Fly ash cemented filling materials (FCFM) have received a great deal of attention in recent years as more sustainable solutions to the large-scale utilization problems of fly ash and coal gangue. Based on the hydration heat and the volume resistivity characteristics, this study examined the changes in the fresh FCFM properties from the thermodynamic and electrical perspectives, which reflected the characteristics of the hydration kinetics and microstructure formation mechanism of the FCFM. The results showed that the hydration exothermic process of the FCFM exhibited a rapid reaction stage, an induction stage, an acceleration stage, a deceleration stage and a stable stage. Compared with cement, the mixture of fly ash and coal gangue resulted in a substantially lower hydration heat. The volume resistivity of the FCFM changed over time, initially increasing, then decreasing, then increasing again.
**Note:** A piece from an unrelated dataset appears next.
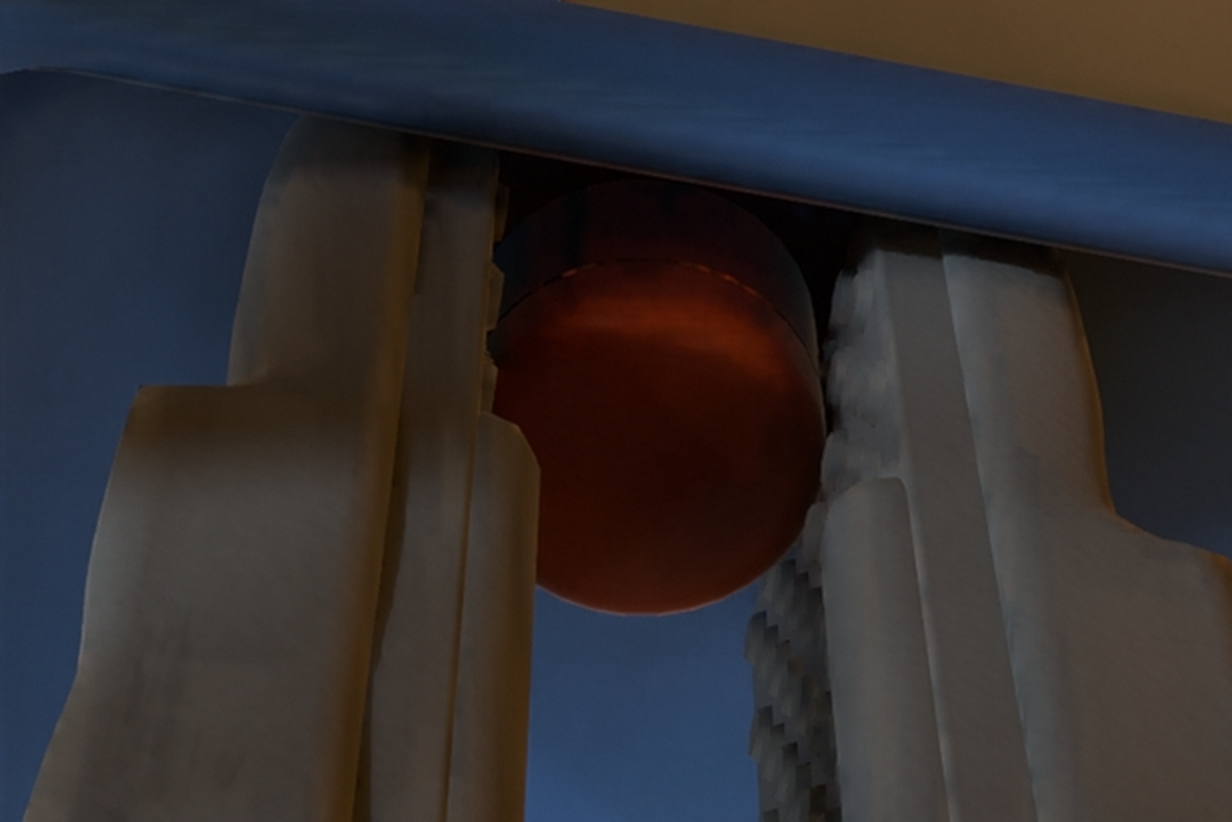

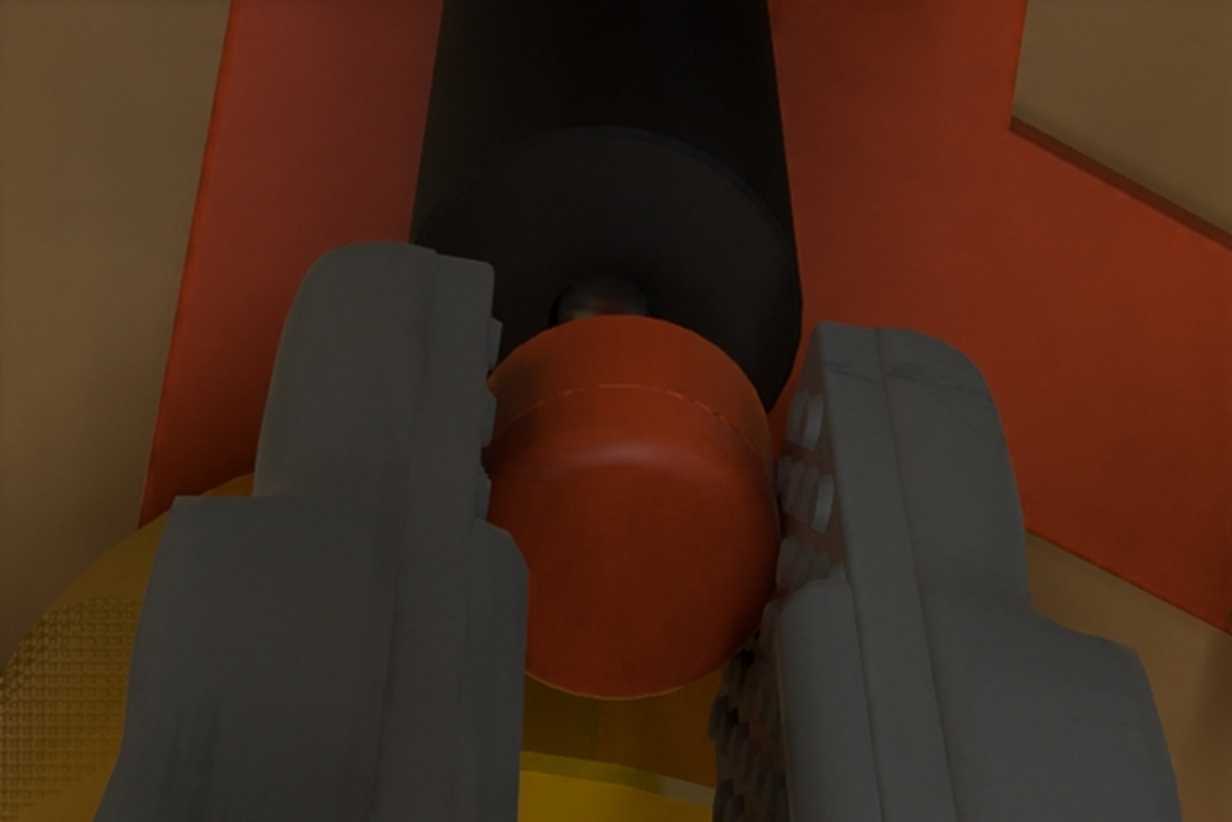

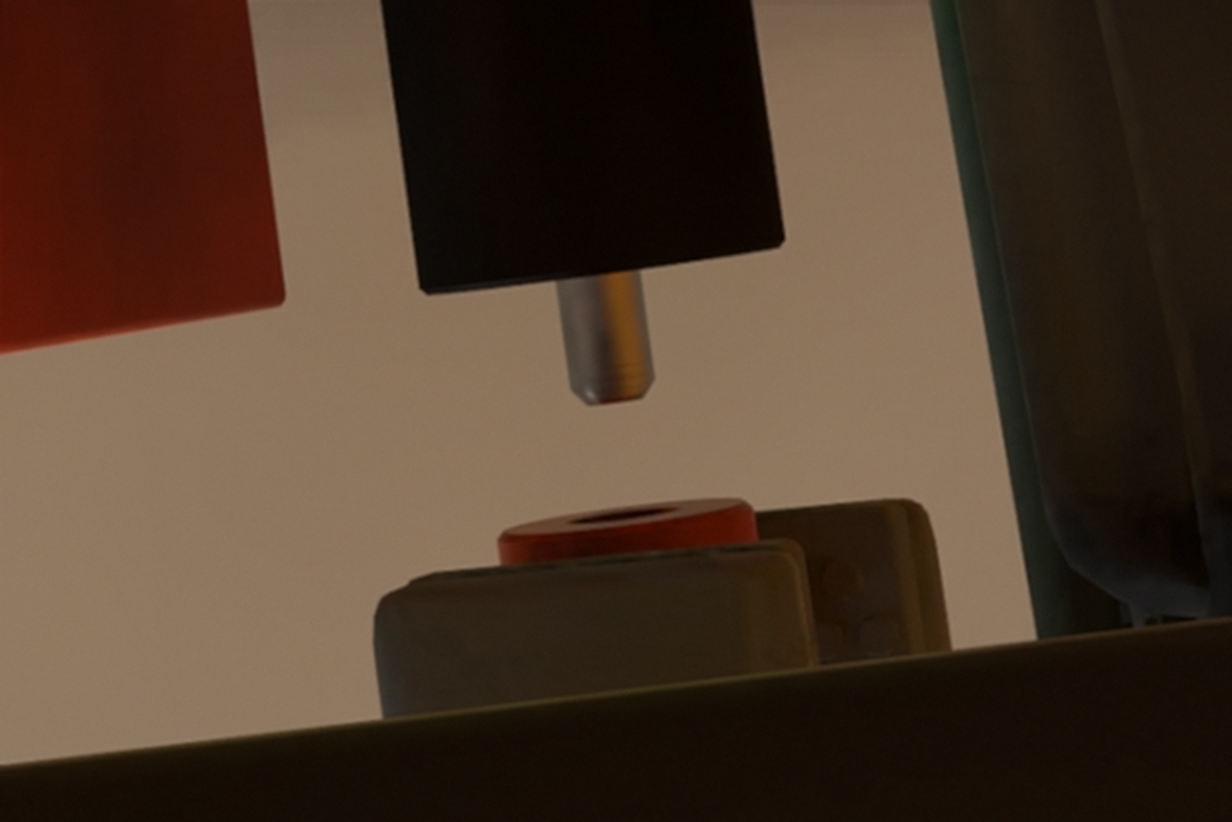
The hydration kinetics of the FCFM could be described by three processes: nucleation and crystal growth (NG), interactions at the phase boundaries (I) and diffusion (D). The NG process dominated in the early stage of hydration, and the I and D processes gradually became dominant as the hydration degree increased. Compared with cement, changing the hydration kinetics required a higher degree of hydration in the mixture of fly ash and coal gangue. The improvement in the hydration reaction rate of FCFM due to additives was primarily reflected in the early hydration stage. The calculated data on the C-S-H gel content of the FCFM paste agreed well with the changes in the uniaxial compressive strength (UCS) and plane porosity over time. Remarkable negative correlations between the plane porosity and the UCS and between the plane porosity and the C-S-H gel content were found, along with a significant positive correlation between the C-S-H gel content and UCS. A microstructure formation mechanism model of the FCFM was constructed, and the hydration process of the filling material was divided into a dissolution period, a hydration period and a flocculated-structure formation and growth period. These findings provide new insights into the hydration kinetics and microstructure formation mechanism of fresh FCFM.